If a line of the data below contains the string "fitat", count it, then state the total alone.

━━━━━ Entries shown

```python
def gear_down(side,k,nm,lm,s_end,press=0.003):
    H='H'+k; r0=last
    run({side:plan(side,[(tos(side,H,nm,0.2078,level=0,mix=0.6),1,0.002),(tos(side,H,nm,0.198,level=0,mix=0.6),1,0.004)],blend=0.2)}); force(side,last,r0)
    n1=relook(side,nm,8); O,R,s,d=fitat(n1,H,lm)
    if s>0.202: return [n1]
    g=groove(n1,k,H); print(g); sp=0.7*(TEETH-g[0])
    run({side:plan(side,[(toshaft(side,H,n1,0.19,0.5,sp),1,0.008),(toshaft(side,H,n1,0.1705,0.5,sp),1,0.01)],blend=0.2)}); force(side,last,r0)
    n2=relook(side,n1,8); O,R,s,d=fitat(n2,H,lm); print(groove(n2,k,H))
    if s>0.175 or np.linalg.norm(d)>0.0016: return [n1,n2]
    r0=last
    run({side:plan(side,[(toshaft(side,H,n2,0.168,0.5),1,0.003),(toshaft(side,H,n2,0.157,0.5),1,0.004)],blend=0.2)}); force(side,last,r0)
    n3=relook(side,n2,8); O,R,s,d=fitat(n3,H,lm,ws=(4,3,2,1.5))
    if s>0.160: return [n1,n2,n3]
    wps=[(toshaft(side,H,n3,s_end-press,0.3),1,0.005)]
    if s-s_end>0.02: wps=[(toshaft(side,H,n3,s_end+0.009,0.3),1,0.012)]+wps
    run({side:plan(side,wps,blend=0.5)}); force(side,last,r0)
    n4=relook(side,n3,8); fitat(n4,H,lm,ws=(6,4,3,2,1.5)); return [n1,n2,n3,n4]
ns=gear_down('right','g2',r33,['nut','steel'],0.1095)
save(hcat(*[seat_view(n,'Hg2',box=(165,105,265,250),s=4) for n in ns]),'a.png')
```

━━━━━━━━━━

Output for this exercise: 4